Independent and consistent adjudication of events using uniformly applied endpoint definitions enhances freedom from bias and the interpretability of study results. Medical devices require evaluation during both pre-approval and post-approval phases to assess safety and effectiveness. Although study investigators are responsible for data submission, inherent bias may cause over- or under-reporting of events. For researchers developing new therapies, utilizing Immunology & Inflammation related Inhibitors requires similarly rigorous endpoint monitoring to distinguish therapeutic effects from inflammatory adverse events.
1. Limit Bias
Bias at the investigative site arises from several factors. An investigator using the investigational product may be an enthusiast, influencing the interpretation of an event's relatedness to the device. Financial or scientific relationships with manufacturers can exaggerate this. Furthermore, site investigators might interpret complication-related events erroneously due to direct involvement in care. Coding errors influenced by reimbursement incentives—such as assigning "heart failure" as a discharge diagnosis without supporting clinical trial criteria—can confound efforts to document bona-fide endpoints.
2. Standardized Definitions
The lack of pre-specified definitions in global trials often leads to variability, as seen in the early SOLVD trials where site-reported outcomes for cause-specific mortality differed from central adjudication results. Establishing uniform event definitions, such as those for Interleukins Inhibitors pathways in inflammatory disease trials, allows for better cross-trial comparisons. Standardized definitions ensure that worsening heart failure focuses on therapy escalation and clinical signs rather than just insurance claim coding.
When is Adjudication Appropriate?
Independent adjudication is useful in all studies where clinical endpoints require interpretation of clinical information. It is critical in pivotal studies of novel technology with inadequate masking, as is common in device trials. The CHARM PRESERVED trial illustrates this: a benefit with candesartan was seen with investigator-adjudicated events but was not found with CEC adjudication. This increased rigor can prevent promising therapies from being erroneously pursued or abandoned.
Best Adjudication Practices
The Cardiac Safety Research Consortium discussion highlighted that all Clinical Events Committees (CECs) should operate under a pre-approved charter. Key elements include:
- Qualifications of CEC members: Members must possess collective clinical and procedural expertise. In global studies, familiarity with regional practice patterns is essential.
- Independence: Adjudicators must not receive direct financial benefit from the sponsor and cannot serve as investigators at study sites.
- Endpoint Definitions: Definitions should follow criteria established by professional societies or regulatory references like the FDA Standardized Definitions for Cardiovascular and Stroke Endpoint Events.
- Event Identification: This requires systematic screening of safety summaries, lab data, and case report forms to prevent under-reporting by sites.
Practical Issues in Device Adjudication
Factors determining the value of a CEC in medical device investigational plans include:
| Factor | Considerations for Implementation |
|---|---|
| Nature of Study Endpoints | Straightforward events like death vs. complex events like stroke or heart failure which require judgment. |
| Alignment with Practice | Endpoints requiring data beyond standard clinical practice (e.g., specialized imaging) increase the value of adjudication. |
| Operator Variability | Device performance relies on operator skill; adjudication is essential for accurate attribution of events to the device vs. technique. |
| Device Design Factors | Novel products (e.g., drug-coated balloons) may introduce new types of adverse events (AEs) requiring careful evaluation. |
| Completeness of Data | CEC adjudication can provide precision even when serial biomarker measurements are challenging to collect. |
Future Directions: Real-World Evidence (RWE)
FDA’s guidance on "Use of Real-World Evidence to Support Regulatory Decision-Making for Medical Devices" clarifies how RWE supports pre-market clearance and post-market safety monitoring.
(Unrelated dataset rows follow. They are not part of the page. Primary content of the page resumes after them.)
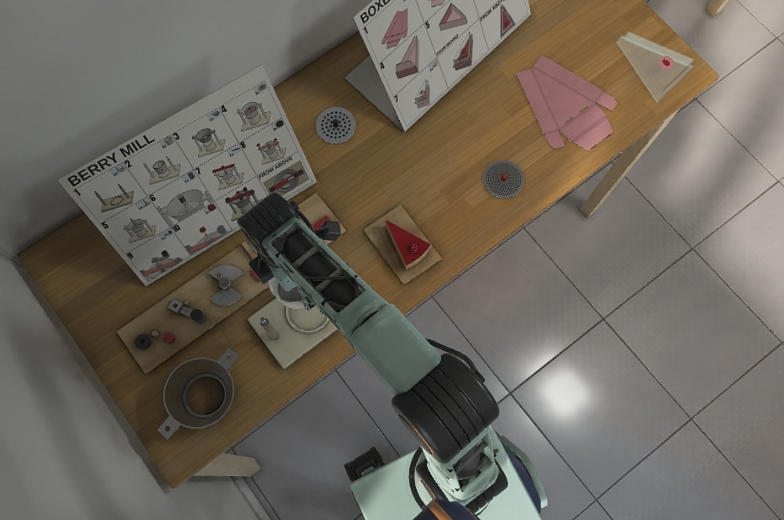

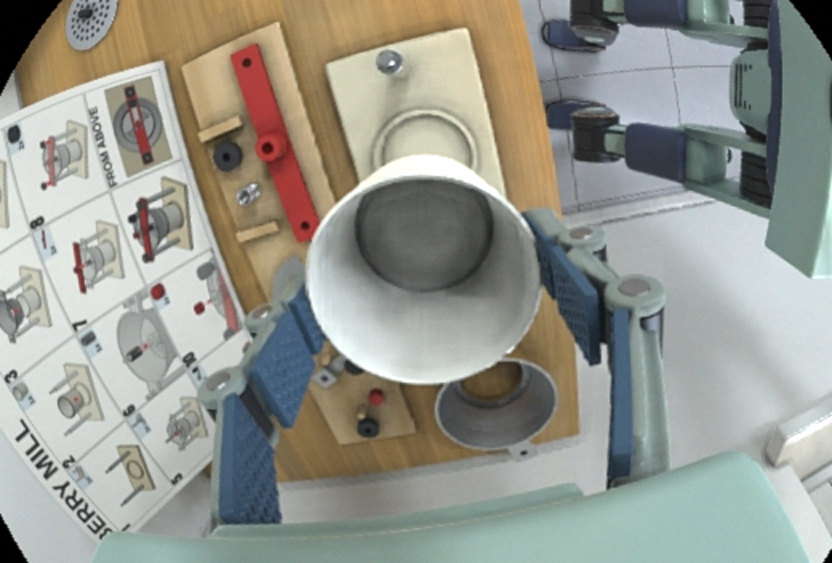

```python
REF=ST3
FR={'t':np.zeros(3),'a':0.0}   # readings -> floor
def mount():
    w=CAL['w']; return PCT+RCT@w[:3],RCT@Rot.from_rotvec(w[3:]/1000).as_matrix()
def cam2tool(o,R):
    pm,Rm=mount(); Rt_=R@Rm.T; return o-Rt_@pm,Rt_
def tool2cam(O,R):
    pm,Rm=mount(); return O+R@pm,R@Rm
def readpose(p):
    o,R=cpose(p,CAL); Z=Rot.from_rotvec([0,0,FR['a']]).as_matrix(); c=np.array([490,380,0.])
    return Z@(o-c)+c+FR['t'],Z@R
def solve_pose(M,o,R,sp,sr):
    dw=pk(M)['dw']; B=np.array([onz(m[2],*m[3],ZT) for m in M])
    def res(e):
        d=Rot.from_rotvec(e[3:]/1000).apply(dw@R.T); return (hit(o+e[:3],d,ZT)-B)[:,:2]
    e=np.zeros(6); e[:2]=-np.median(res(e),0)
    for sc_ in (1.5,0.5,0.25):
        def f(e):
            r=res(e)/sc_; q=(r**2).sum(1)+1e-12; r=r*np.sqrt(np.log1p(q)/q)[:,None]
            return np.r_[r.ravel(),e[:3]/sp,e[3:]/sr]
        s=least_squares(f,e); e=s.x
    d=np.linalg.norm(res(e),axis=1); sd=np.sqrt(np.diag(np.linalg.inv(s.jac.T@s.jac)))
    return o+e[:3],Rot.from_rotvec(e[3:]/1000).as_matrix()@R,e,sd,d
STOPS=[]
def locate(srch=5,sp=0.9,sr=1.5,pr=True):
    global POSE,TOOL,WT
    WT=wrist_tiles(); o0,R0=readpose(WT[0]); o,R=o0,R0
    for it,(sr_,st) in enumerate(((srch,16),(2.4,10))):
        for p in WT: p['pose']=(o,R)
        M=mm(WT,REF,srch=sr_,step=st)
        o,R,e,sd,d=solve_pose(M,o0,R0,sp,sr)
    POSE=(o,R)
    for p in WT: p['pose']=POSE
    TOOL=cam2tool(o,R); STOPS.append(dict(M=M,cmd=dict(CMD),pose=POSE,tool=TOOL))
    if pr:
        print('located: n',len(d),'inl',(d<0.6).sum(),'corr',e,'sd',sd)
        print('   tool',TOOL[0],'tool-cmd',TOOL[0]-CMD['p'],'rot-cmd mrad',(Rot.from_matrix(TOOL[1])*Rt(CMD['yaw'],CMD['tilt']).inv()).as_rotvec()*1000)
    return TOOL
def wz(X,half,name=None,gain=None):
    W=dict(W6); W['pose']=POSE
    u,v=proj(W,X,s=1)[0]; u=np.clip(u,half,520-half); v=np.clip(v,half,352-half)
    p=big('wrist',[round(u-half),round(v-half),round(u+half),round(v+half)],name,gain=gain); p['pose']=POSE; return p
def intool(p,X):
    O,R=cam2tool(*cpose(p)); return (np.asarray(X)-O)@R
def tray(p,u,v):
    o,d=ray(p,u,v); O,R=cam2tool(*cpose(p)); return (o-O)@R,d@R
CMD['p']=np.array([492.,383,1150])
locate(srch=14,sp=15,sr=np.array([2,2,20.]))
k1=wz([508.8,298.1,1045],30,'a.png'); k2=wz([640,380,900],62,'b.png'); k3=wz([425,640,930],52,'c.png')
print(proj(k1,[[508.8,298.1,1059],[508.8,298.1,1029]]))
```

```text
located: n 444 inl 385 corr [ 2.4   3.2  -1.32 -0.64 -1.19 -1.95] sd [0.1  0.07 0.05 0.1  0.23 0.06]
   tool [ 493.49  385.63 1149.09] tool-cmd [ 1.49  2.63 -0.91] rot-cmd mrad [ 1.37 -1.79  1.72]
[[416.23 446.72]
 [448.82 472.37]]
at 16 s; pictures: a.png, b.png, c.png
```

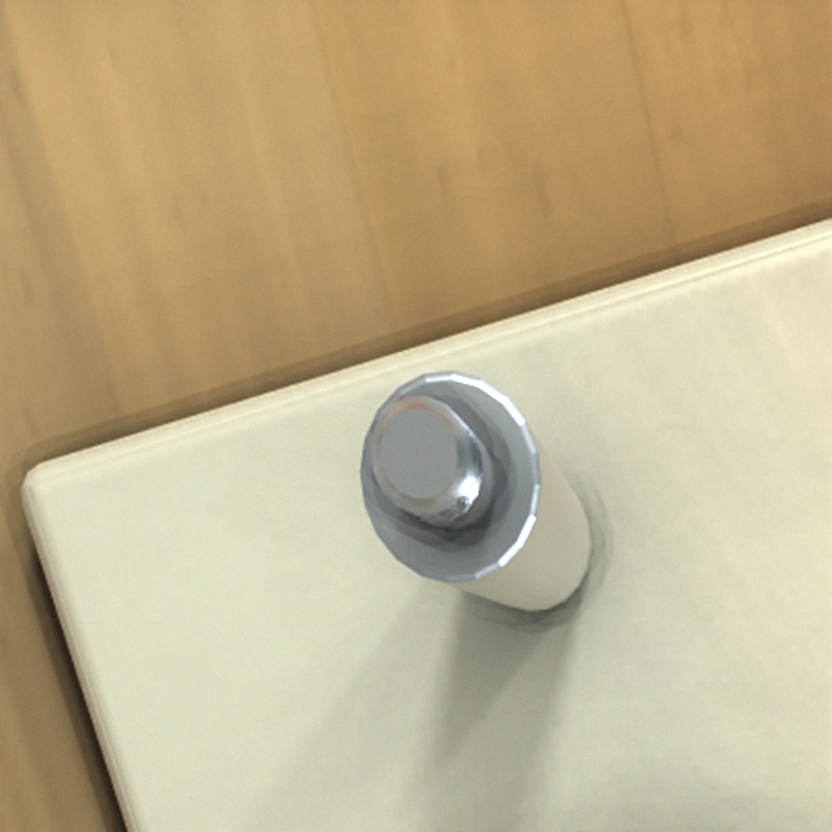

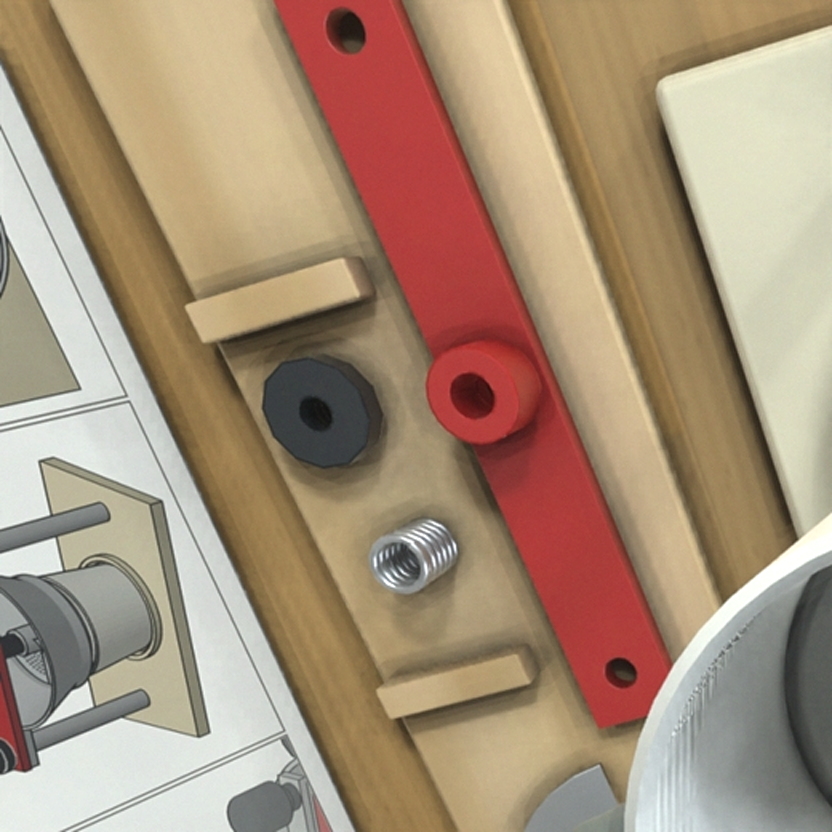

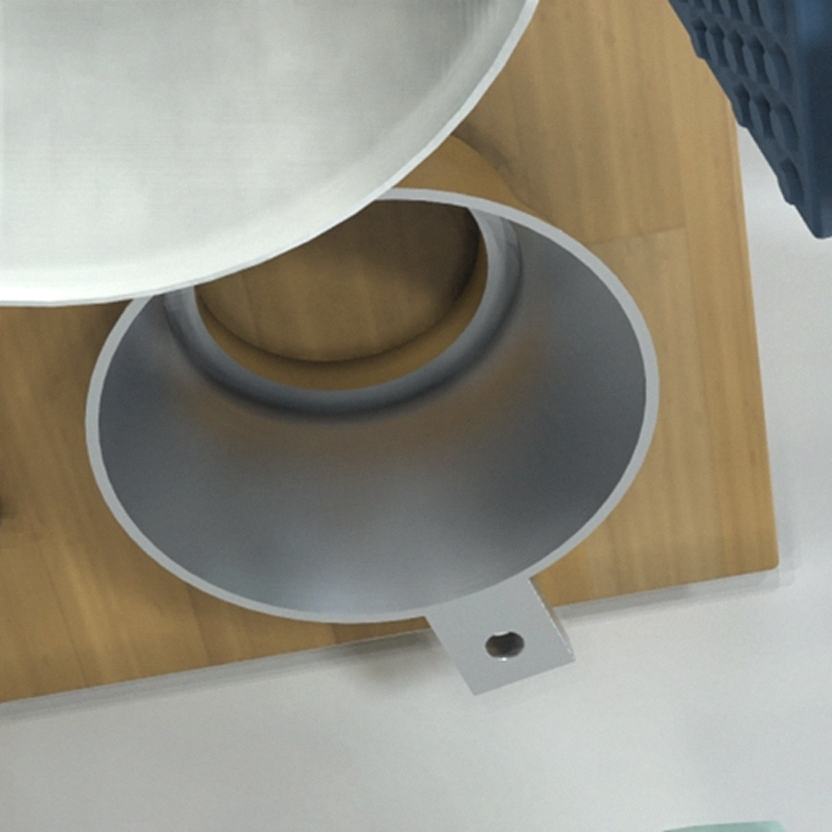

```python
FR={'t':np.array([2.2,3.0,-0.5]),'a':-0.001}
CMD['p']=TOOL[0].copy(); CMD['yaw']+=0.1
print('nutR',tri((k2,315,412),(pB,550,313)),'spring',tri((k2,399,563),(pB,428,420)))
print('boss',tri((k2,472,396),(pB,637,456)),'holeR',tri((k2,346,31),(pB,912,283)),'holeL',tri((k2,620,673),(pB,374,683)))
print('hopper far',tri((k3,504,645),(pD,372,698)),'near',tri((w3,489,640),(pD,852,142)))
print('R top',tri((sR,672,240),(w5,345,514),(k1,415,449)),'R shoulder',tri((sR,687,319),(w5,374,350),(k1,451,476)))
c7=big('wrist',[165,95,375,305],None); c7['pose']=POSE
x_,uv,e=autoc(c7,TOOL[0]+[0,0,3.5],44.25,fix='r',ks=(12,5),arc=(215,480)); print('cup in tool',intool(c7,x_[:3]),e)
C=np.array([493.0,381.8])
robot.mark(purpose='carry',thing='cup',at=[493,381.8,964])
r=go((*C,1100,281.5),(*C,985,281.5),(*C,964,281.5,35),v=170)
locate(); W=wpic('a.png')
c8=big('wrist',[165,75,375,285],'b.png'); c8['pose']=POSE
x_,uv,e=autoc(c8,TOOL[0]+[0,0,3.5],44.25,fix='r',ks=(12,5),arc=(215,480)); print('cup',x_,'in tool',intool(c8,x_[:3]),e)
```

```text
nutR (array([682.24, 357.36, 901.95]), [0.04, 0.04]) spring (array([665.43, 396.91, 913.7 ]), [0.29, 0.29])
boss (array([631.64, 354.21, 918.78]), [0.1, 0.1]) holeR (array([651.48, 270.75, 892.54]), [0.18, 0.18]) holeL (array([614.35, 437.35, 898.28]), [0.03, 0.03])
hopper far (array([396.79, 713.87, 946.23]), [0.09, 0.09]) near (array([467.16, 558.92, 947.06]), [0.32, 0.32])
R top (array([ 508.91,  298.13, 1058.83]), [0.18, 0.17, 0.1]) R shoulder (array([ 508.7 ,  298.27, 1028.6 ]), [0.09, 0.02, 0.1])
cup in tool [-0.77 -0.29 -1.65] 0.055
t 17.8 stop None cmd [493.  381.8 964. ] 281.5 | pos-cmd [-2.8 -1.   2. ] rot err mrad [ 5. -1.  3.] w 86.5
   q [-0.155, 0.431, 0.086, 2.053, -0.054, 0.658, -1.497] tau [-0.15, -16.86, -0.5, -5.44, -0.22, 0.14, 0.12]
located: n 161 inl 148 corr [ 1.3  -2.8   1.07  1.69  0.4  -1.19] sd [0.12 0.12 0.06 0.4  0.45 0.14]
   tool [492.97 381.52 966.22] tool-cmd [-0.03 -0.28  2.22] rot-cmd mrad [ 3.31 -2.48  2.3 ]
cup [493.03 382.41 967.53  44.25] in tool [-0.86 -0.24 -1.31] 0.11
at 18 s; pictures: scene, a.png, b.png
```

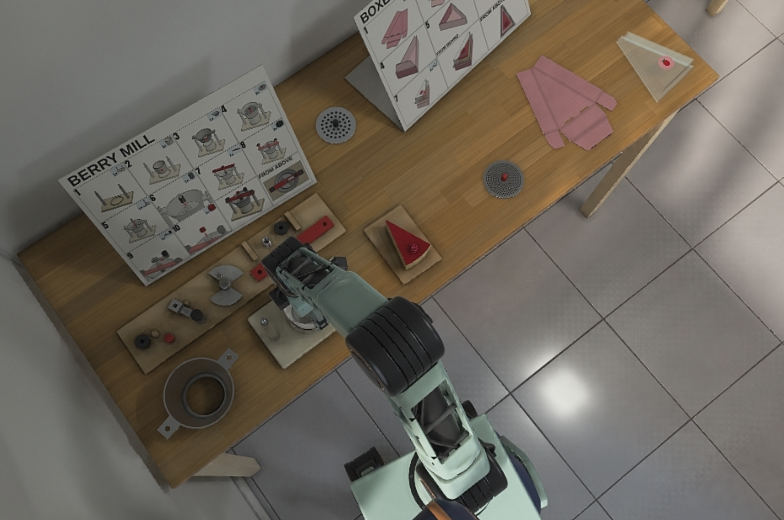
Adjudication remains vital in this era to maintain appropriate standards for patient safety while facilitating timely access to new medical technologies.
References & Further Reading
- Seltzer JH, et al. Use of endpoint adjudication... Rationale and best practices. Am Heart J 2017;190:76-85.
- FDA Guidance: Use of Real-World Evidence to Support Regulatory Decision-Making for Medical Devices.
- European Commission Guideline on Medical Devices: Standard Definitions.